Não tinha mais conversa, não tinha mais nada a ser dito. Só restava a ser sentido. Arrumou suas coisas e decidiu que voltaria a cidade. Mas minutos antes de avisá-lo que estaria de volta, viu que agora existia a a terceira. Olhou na tela do computador e só conseguia ver que agora tinha mais uma. Sentiu um calor, uma raiva que se espalhava partindo do estômago. Uma raiva não dele, uma auto-depreciação. Como pudera não perceber os sinais que ele sempre emitia de que ela também era mais uma, ela fora a terceira para outra.

Ela não era especial, e tudo aquilo que ela achou que fosse só existiu na impressão. Ele era um homem, como outro qualquer, que procurava alguma qualquer, que não importava se era ela, ou as outras três. Ela fazia parte do montante.

Fazia parte do montante. Do mon-tan-te. A realização disso, fez o vidro se quebrar. A ilusão havia se partido. E por mais que aceitasse, que nada nunca fora tão especial quanto tinha acreditado, tudo que queria era que ele viesse e juntasse os cacos estilhaçados e começasse a colar. Pedaço a pedaço, transformando-os em uma obra de arte. Um picasso, que mesmo torto, e mesmo com rachaduras de tinta, se mostrava completo e pronto para ser exposto, visto e apreciado. Queria pra vida um romance modernista. Queria ser 'A boba'. Sem ser tripudiada. Queria ter um ‘homem amarelo’, com um toque de azul. Queria ser 'Guernica', porque onde existe guerra existe amor. Queria ter arte.

terça-feira, 7 de agosto de 2012

O vácuo

Minha irmã costuma dizer que tem medo quando eu fico muito tempo em silêncio. Ela diz que queria estar na minha cabeça, pra entender meus pensamentos. Na realidade, tem horas que nem eu queria saber o que eu estou pensando.

Me desliguei do mundo nos últimos dias, me dediquei a assistir séries, desenhar, e pensar em quantas colheres de arroz eu vou comer no almoço. Eu tento fugir de questionamentos, e fico fazendo planos pra alcançar uma meta que até agora só existe na minha cabeça.
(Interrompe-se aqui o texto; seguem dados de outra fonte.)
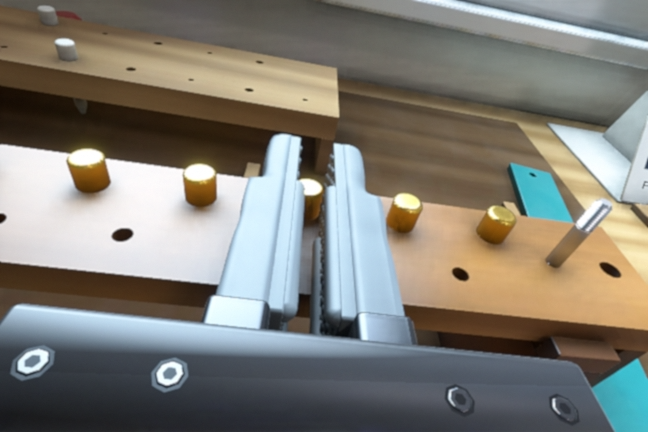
Tenho uma lista de coisas que eu preciso fazer, e-mails que eu preciso mandar, projetos que eu preciso escrever. Mas como eu disse, há dias que eu me dedico a colher plantas de coração em um joguinho do facebook.

O fazer nada me deu tempo pra pensar em posicionamentos que eu queria ter, quilos que eu queria perder, livros que eu queria ler e a disposição que eu queria ter pra tudo isso.
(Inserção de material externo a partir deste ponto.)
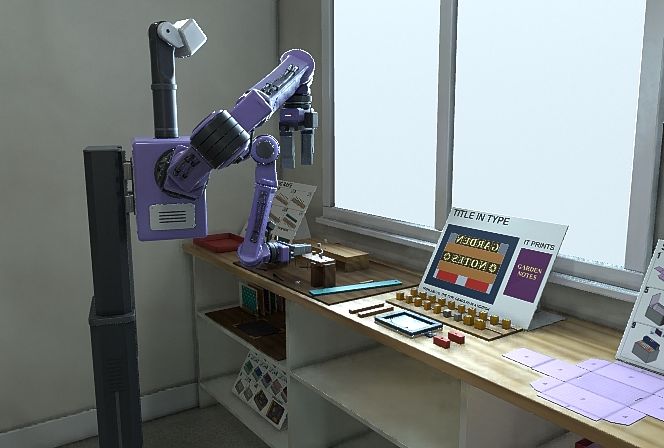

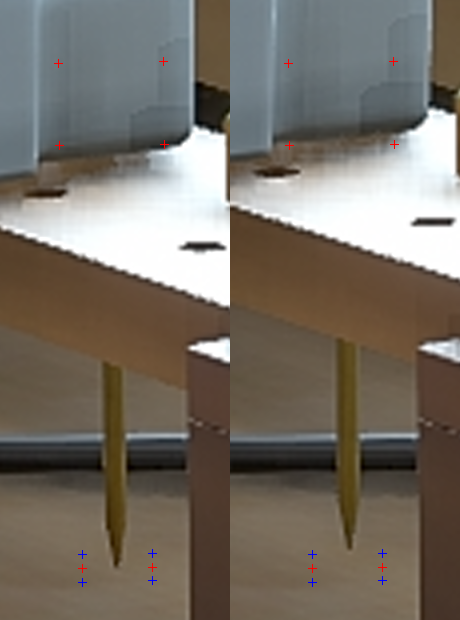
Acordei me achando feia esses dias, não saí de casa pra não sujeitar ninguém a minha feiúra psicológica. Minha mãe me diz que eu sou linda, prefiro acreditar nela. Preciso fazer a sobrancelha, e tirar o meu esmalte que começou a descascar. Recusei convites pra sair com meus amigos. O único dia em que eu aceitei sair de casa eu acabei mandando mensagens bêbadas pra um amigo as três da manhã. Tirando esse dia, a única pessoa que me viu recentemente veio até a minha casa.

Quão deprimente é isso? Nem um pouco. Estou adorando me sentir a gata borralheira, e não ter que sair na rua pra não cumprimentar ninguém. Eu provavelmente vá cansar disso daqui 3 ou 4 dias, e a realidade vai bater à minha porta. Mas até lá, eu estou feliz com uma mente vazia. E posso assegurar a minha irmã que não tem nada aqui dentro digno de se sentir medo. Aliás eu posso assegurá-la que aqui dentro não tem nada. Nada mesmo.